The HASHTAG project I. A Survey of CO(3-2) Emission from the Star Forming Disc of M31

TL;DR

This survey of CO(3-2) emission in M31's disc reveals how the line ratio varies with galactic radius, dust temperature, and star formation, providing insights into the molecular gas conditions in different galactic regions.

Contribution

First comprehensive CO(3-2) survey of M31's disc, linking molecular line ratios with dust temperature and star formation activity across multiple galactic regions.

Findings

R31 ratio varies from 0.14 to 0.27 across M31's disc.

R31 positively correlates with dust temperature (ρ=0.55).

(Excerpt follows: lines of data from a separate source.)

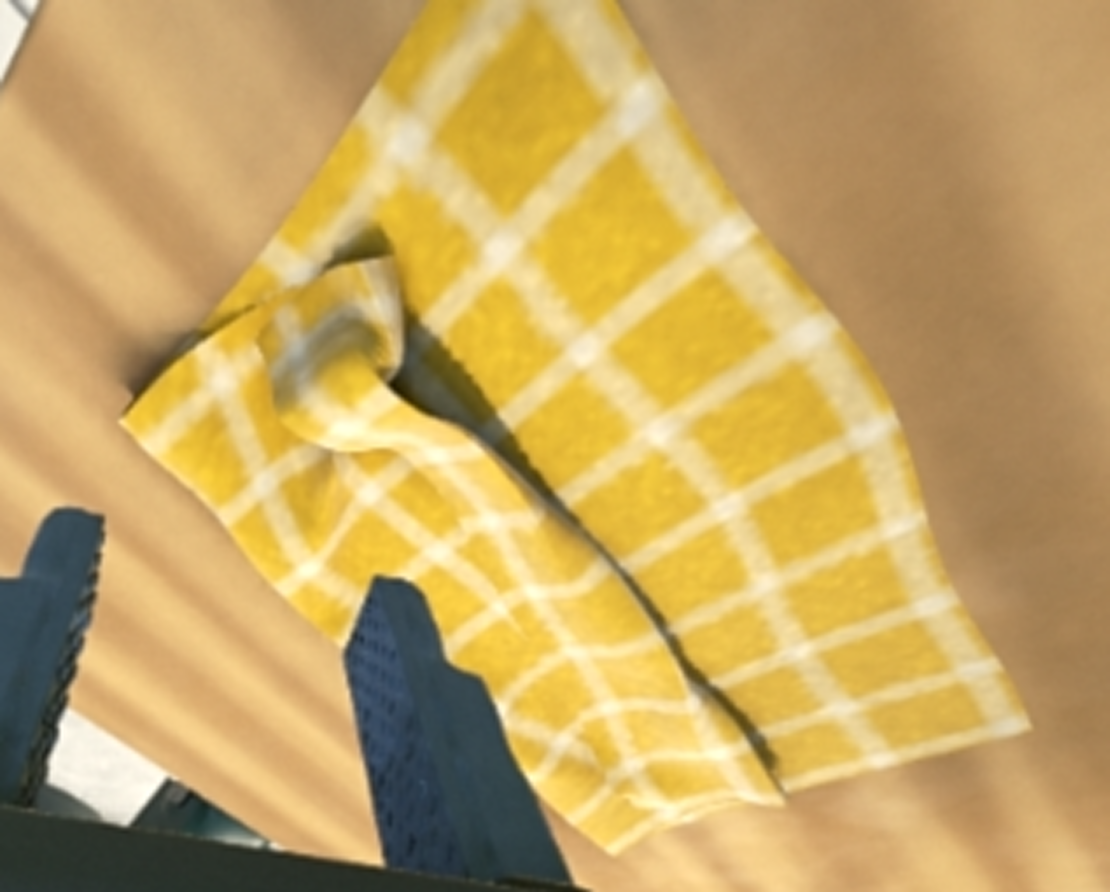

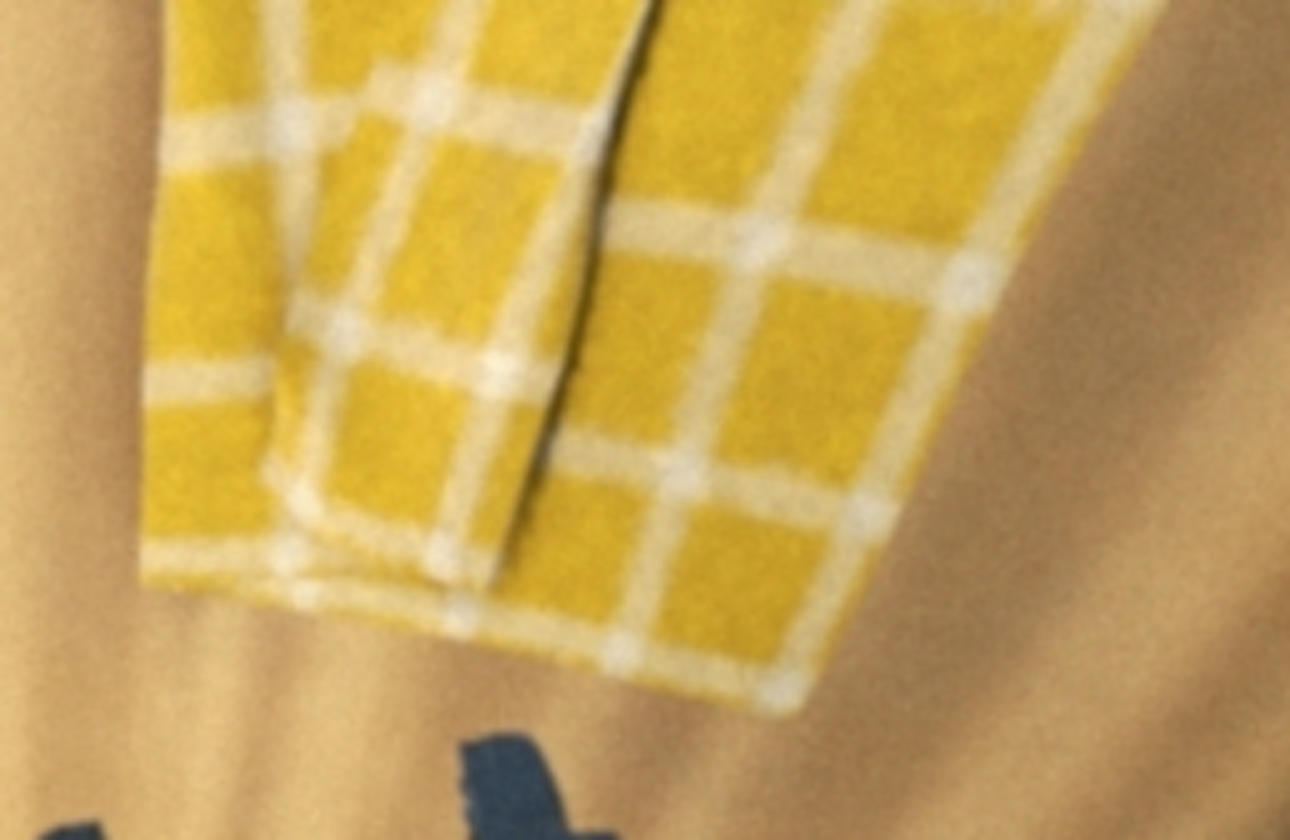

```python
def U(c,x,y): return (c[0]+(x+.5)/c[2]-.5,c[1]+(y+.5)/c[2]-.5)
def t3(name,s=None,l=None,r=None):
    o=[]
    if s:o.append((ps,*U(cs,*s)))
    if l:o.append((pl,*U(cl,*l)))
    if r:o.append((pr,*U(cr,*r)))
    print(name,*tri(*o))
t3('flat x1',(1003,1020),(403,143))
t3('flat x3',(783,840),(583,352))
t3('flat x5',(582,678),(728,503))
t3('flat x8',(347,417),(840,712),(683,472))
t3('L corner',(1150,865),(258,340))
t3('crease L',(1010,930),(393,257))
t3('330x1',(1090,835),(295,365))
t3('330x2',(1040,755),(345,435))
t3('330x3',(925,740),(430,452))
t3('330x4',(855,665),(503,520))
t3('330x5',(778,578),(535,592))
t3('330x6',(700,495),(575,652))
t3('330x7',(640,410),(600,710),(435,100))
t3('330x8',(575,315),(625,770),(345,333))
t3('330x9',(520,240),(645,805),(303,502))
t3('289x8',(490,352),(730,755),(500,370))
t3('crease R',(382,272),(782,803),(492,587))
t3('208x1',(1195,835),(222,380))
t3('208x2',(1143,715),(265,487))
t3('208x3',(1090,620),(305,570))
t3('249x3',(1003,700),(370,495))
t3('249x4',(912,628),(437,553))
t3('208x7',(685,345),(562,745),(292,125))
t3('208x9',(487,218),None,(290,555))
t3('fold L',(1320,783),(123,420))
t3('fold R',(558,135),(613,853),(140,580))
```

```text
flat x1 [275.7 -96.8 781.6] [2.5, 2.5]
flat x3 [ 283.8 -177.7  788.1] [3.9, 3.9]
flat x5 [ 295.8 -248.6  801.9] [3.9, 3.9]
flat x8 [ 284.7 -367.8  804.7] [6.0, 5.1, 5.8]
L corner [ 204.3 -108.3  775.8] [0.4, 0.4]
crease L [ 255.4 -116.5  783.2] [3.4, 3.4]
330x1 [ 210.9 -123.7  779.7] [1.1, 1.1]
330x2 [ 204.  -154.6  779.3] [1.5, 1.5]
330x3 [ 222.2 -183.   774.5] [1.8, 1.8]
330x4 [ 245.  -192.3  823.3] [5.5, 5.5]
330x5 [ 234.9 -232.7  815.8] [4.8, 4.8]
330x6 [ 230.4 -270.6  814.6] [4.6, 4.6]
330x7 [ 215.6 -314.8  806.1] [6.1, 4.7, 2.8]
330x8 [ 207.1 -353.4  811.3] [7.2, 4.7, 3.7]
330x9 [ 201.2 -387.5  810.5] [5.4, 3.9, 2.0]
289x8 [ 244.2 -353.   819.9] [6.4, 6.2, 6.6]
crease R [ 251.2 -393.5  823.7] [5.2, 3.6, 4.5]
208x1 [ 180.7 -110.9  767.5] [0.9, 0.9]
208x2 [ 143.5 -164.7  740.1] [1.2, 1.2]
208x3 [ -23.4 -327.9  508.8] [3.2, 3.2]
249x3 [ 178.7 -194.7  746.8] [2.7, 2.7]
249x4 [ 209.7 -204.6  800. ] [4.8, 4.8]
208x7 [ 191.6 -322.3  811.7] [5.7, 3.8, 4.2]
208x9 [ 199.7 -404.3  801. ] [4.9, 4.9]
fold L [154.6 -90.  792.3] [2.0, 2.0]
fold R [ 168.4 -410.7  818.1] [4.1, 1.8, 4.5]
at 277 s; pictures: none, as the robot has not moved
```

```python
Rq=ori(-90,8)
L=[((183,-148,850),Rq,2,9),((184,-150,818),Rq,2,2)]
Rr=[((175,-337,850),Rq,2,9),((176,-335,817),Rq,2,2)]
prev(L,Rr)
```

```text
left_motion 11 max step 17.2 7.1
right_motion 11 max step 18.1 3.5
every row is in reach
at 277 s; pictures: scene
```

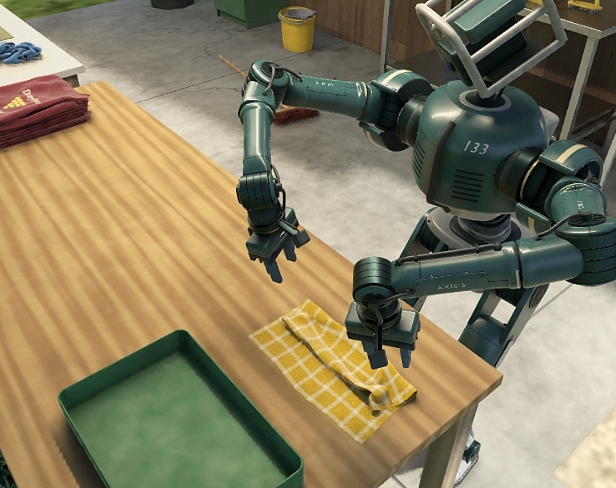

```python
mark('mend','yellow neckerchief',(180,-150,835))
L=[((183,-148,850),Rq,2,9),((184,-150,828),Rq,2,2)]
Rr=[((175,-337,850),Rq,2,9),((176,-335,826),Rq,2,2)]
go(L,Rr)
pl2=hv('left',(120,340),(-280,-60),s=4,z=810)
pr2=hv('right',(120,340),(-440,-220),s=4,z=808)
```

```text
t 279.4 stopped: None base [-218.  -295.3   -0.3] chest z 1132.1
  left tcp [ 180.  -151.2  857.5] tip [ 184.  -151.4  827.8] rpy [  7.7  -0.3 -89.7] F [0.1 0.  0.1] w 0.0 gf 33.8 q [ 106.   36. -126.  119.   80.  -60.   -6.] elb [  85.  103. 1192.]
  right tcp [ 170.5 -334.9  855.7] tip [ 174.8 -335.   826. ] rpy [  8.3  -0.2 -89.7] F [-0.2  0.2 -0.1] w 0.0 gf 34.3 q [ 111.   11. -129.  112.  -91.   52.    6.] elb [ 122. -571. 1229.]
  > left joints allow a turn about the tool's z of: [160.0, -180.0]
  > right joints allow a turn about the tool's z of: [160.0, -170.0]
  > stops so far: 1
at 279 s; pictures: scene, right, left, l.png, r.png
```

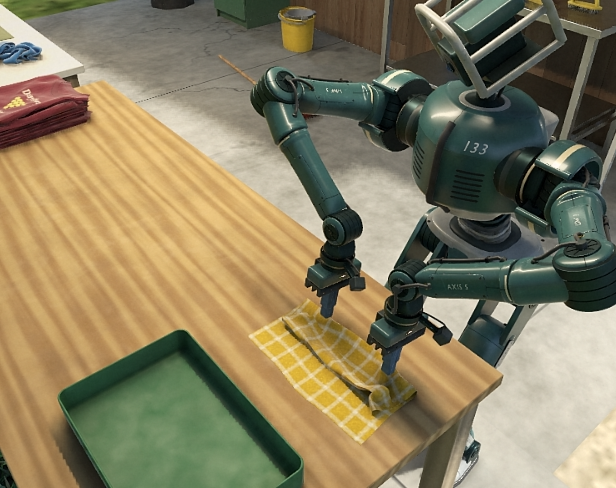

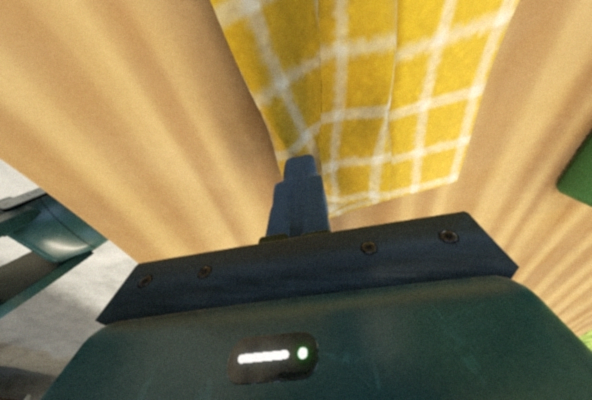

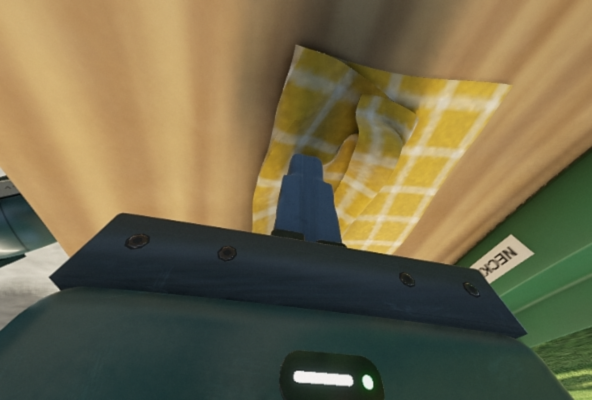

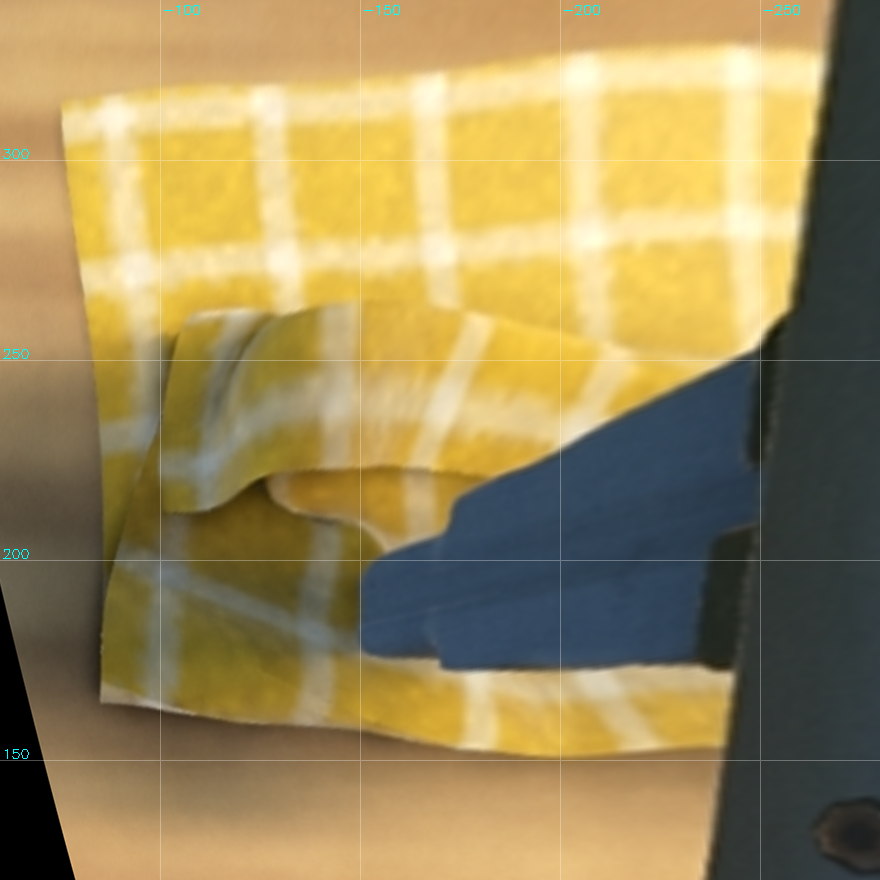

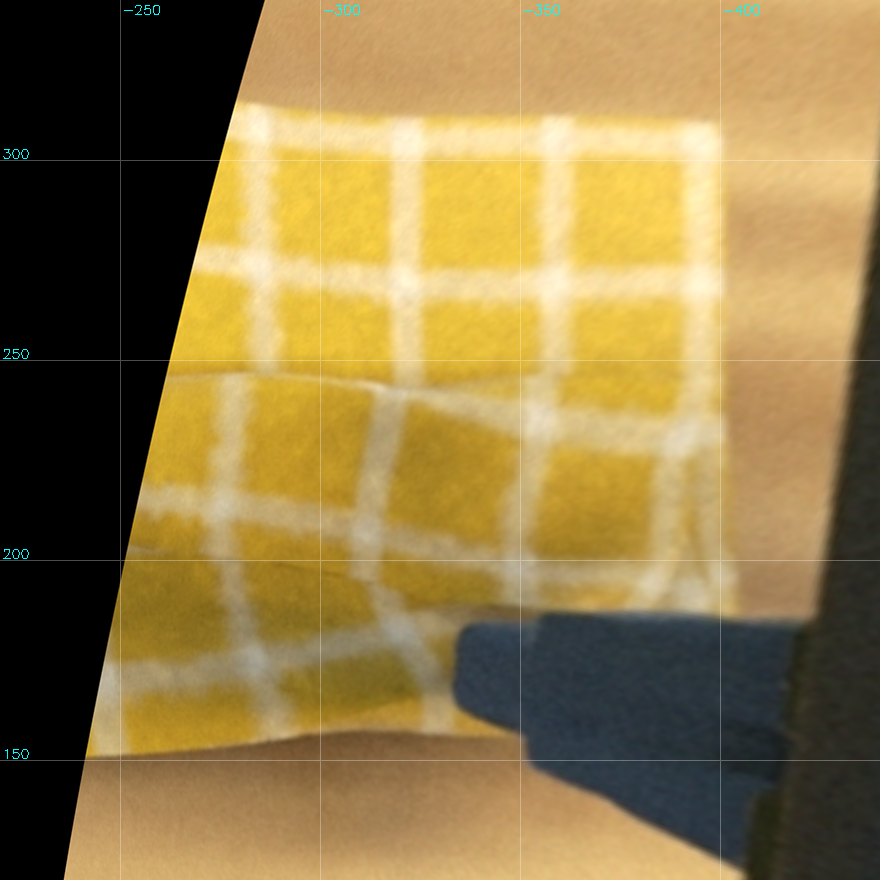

CO(3-2) intensity strongly correlates with star formation rate surface density (ρ=0.54).

Abstract

We present a CO(3-2) survey of selected regions in the M31 disc as part of the JCMT large programme, HARP and SCUBA-2 High-Resolution Terahertz Andromeda Galaxy Survey (HASHTAG). The 12 CO(3-2) fields in this survey cover a total area of 60 square arcminutes, spanning a deprojected radial range of 2 - 14 kpc across the M31 disc. Combining these observations with existing IRAM 30m CO(1-0) observations and JCMT CO(3-2) maps of the nuclear region of M31, as well as dust temperature and star formation rate surface density maps, we are able to explore the radial distribution of the CO(3-2)/CO(1-0) integrated intensity ratio (R31) and its relationship with dust temperature and star formation. We find that the value of R31 between 2 - 9 kpc galactocentric radius is 0.14, significantly lower than what is seen in the nuclear ring at ~1 kpc (R31 ~ 0.8), only to rise again to 0.27 for the fields centred on the 10 kpc star forming ring. We also found that R31 is positively correlated with dust temperature, with Spearman's rank correlation coefficient $\rho$ = 0.55. The correlation between star formation rate surface density and CO(3--2) intensity is much stronger than with CO(1-0), with $\rho$ = 0.54 compared to -0.05, suggesting that the CO(3-2) line traces warmer and denser star forming gas better. We also find that R31 correlates well with star formation rate surface density, with $\rho$ = 0.69.